Вуолийоки приговорят к смертной казни, заменят ее на пожизненное заключение, но под мощным международным давлением выпустят в Швецию. В 1944-м не кто иной, как она, будет посредником в организации переговоров о выходе Финляндии из войны между своей давней подругой Александрой Коллонтай и финским министром финансов Вяйнё Таннером. Сразу после заключения перемирия Нуортеву передадут советской стороне: за измену родине она отсидит еще десять лет. А в ноябре 1945-го, судя по запискам Судоплатова, изданным после его смерти, Вуолийоки сведет в Копенгагене чекиста-физика Якова Терлецкого с учеными, обеспокоенными монополией США на ядерное оружие – великим Нильсом Бором и Лизой Мейтнер. Пикантно, что к этой встрече, кажется, приложит руку еще один живой классик – датчанин Мартин Андерсен-Нексё («Пелле-завоеватель»).
Лоузи с равным успехом мог и самостоятельно познакомиться с Вуолийоки, и получить ее адрес от Куусинена. Мог вести с ней разговоры об искусстве и революции, а мог и что-то передать. Но даже если он был курьером, это не дает оснований называть его, и даже Вуолийоки, советским агентом.

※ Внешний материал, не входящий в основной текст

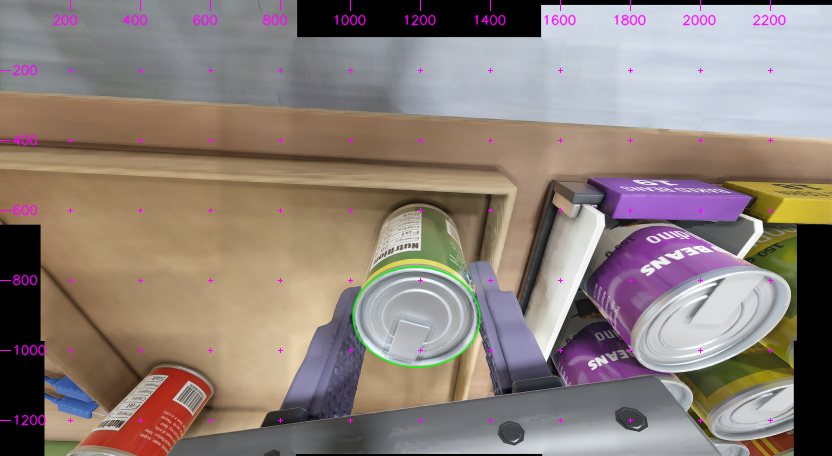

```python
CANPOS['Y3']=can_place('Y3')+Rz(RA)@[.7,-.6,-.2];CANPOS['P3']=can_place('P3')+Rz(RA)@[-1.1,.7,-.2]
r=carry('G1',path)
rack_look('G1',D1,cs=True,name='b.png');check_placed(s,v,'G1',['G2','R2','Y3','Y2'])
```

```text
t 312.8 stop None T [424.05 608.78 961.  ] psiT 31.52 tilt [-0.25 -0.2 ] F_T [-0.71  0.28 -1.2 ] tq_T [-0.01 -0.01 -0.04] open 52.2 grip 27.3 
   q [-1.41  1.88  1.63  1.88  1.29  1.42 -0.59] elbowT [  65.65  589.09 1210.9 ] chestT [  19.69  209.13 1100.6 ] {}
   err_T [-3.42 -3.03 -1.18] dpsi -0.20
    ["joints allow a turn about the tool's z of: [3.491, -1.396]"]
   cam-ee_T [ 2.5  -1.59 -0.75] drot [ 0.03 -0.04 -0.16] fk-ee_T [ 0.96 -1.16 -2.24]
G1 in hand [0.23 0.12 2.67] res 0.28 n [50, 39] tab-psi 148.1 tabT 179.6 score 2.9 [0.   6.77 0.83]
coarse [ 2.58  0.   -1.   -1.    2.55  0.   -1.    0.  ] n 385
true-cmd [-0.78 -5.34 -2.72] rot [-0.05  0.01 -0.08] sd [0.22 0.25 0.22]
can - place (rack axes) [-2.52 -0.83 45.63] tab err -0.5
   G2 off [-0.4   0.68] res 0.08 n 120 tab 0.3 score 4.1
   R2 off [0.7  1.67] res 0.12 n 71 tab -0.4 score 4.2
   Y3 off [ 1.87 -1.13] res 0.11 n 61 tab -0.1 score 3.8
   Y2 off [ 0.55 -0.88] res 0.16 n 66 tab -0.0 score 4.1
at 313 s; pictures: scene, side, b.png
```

Не будучи профессиональными разведчиками, они – и тысячи других «мастеров искусства» – не отказались бы (а сочли долгом) выполнить конфиденциальное поручение Коминтерна или советской разведки. Это был естественный этический императив для людей, участвовавших во имя справедливого мироустройства в мировой гражданской войне книгами и спектаклями, в то время как безвестные товарищи всерьез погибали на ее фронтах.

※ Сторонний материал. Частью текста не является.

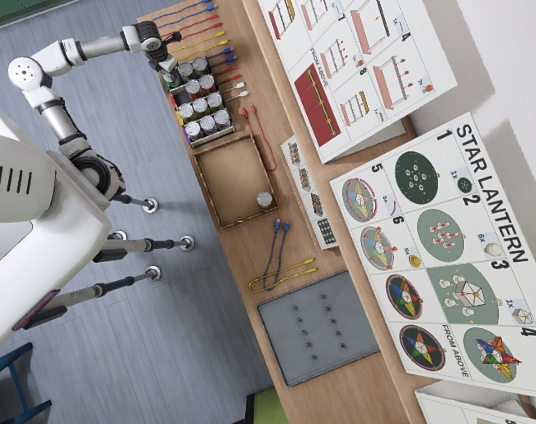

Но все же не слишком ли много у Лоузи опасных знакомых? Отто и, возможно, Айно Куусинены, Петерс, Вуолийоки. Сано, кстати, тоже был не так прост. Если НКВД считал его японским резидентом, то в Японии не сомневались в его работе на НКВД, и это не было «бредом разведок». Сано фигурировал в деле не только Мейерхольда, но и старшего лейтенанта госбезопасности востоковеда Романа Кима, успешно работавшего против Японии. Его жена Мариам Цын показала, что Ким виделся с Сано и Хидзикатой не более трех раз в год – только «по служебным соображениям».

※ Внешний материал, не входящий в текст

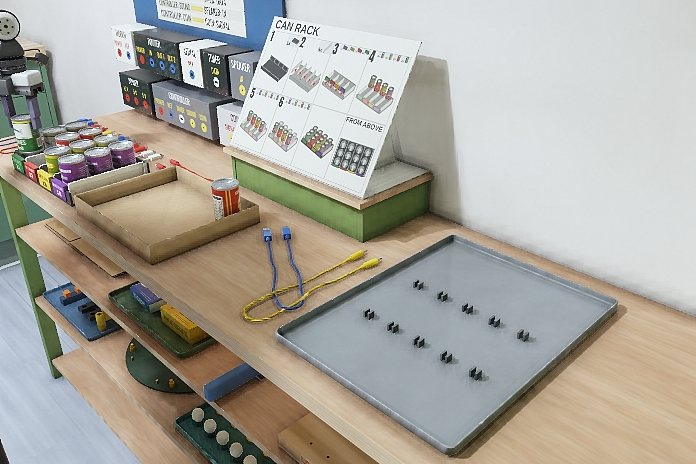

Все разговоры, которые велись в моем присутствии, касались исключительно международных тем или же японской кухни.
Разочарование в коммунизме как результат поездки в СССР – исключение, а не правило. Самое яркое из таких исключений – случай Джейкоба Берка. Ведущего рисовальщика Daily Worker и создателя (совместно с Чемберсом, Ленгстоном Хьюзом и Петерсом) «Чемодана» – театра рабочего репертуара для рабочей аудитории.
Рисовальщики – Геллерт, Гроппер, Роберт Майнор, Фред Эллис – элита агитпропа. Привлекательность New Masses во многом объясняется качеством не только текстов, но и графики: каждый номер – произведение искусства. За это журналу сурово пеняли в Международном бюро революционных писателей: во что вы превратили серьезное издание, надо давать побольше репродукций серьезной живописи. Но в США изобразительное искусство вполне провинциально, традиции социального рисунка, в отличие от Франции или Германии, не существует. Красные рисовальщики – и создатели этой традиции, и проводники европейского модернизма.
Берк, подобно Майнору, пользуется противопоставлением больших монументальных фигур маленьким, но если Майнор в большинстве своих произведений увеличивает фигуру рабочего, представляя его как грозную опасность капитализма и тем самым подчеркивая активную силу пролетариата, то Берк в построении своих сатир дает сильно увеличенные фигуры капиталистов-эксплуататоров, угнетателей рабочего класса. Он ставит акцент на беспредельной власти, которой пользуются капиталисты, он подчеркивает всемогущество капитала, угнетение рабочих. –
Берк не просто «подчеркивает всемогущество капитала»: он – зловещий экспрессионист. Смерть с косой, скелеты, примеряющие социальные маски, правят бал на его рисунках.
«Капитализм сошел с ума» – гласила подпись под рисунком, на котором невменяемый живодер резал скот и жег зерно, эффективно и оптимально решая проблему перепроизводства, в то время как миллионы людей голодали и умирали. Стихией Берка было безумие мира. Лучшие его рисунки действительно монументальны. Красная карикатура – не столько карикатура, сколько плакат газетного формата. Красным искусством числились еще и мурали. Геллерт и тот же Берк занимались и настенными росписями, монументальность которых переносили на газетные страницы.